Ravindra argues that K is a failure because Ravindra didn't understand him. It's easy to disseminate confusion -- there's a big market for it. And some people love him because it comforts their confusion. Many people love anybody who discredits K because "if K is so bad, then I don't have to bother about the challenges he puts forth". That's why the myth of "nobody got it" is so popular (you can see discussion on that and Ravindra's book in the "circulars" section of "psychology/philosophy" section of my site www.rezamusic.com

I have nothing against Mr. Ravindra personally, and I know he's a friend of Mark, but saw him talk a few years ago and his talk was as boring as his book -- it echoed the same confusion and attitude -- that K's challenges are not applicable -- that comes across in his book.

But people do occasionally change, so maybe Mr. Ravindra has changed and suddenly has found clarity in what K says (I doubt it but it's theoretically possible). Maybe the talk at KFA will be great. But to publicize his dreadful book is really an insult to K.

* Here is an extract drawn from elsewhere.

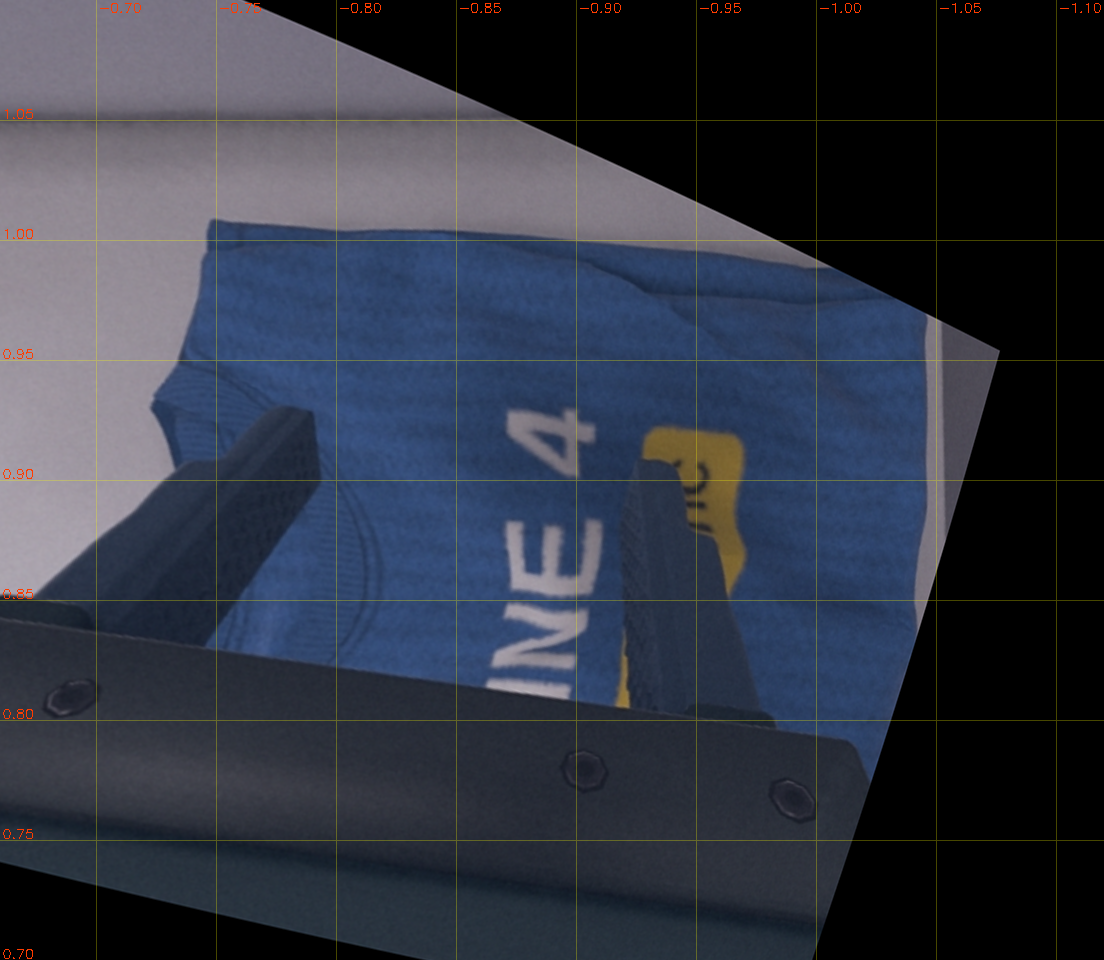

Don't forget that K almost dissolved at least one of these foundations and you know his attitude towards organizations in general, so while you're doing a lot of good work, please don't over-do it. Inviting Ravindra to speak and publicizing his book does not appear to be within your charter of "preserve and disseminate".


All good wishes

Reza Ganjavi

<phone>

EMAIL 2

email 2

[slightly edited for web publication]

-------- Original Message --------

Subject: Excerpts from Ravi Ravindra's book

Date: Wed, 16 Mar 2011 18:03:50 +0100

A couple of you wrote back. I will take the liberty to respond to the group:

The person who put the link to the book is not to blame. He merely trusted that a speaker who wrote a book about K wrote a decent book not a piece of trash. I think the issue is deeper -- it's about doing too much perhaps. I think the foundation has a lot more life than before and there are a bunch of new good people on the board and it's obvious things are moving in a good direction. However, as stated in the last email, I think you ought to keep in mind K's attitude towards organizations, and the original charter of the foundation. Otherwise you run into the danger of doing things with good intentions which end of being counter-productive.

As for details about the book and the author, I can only share with you my opinion with some examples (listed below). Ravi seems a mediocre mind with good academic qualifications (but as my mom says, you can also load up a lot of books on a mule). He was apparently swayed by Radha Sloss and thought of making some money by writing that trash (around the same time). He admits to not having understood or applied much of what K says, so he bashes K in return (pretty common and typical response: if you discredit K, you don't need to bother with the challenges).

He is not anti-K. He's just mediocre. He has academic qualifications and he gets invited to speak and he does it -- the last talk I saw was boring as hell and Dr. Krishna who was there challenged him on some points and Ravi just got stuck. He seems to fit the profile of those Mary Lutynes refers to as having been too close to the sun and therefore burned (instead of warmed :)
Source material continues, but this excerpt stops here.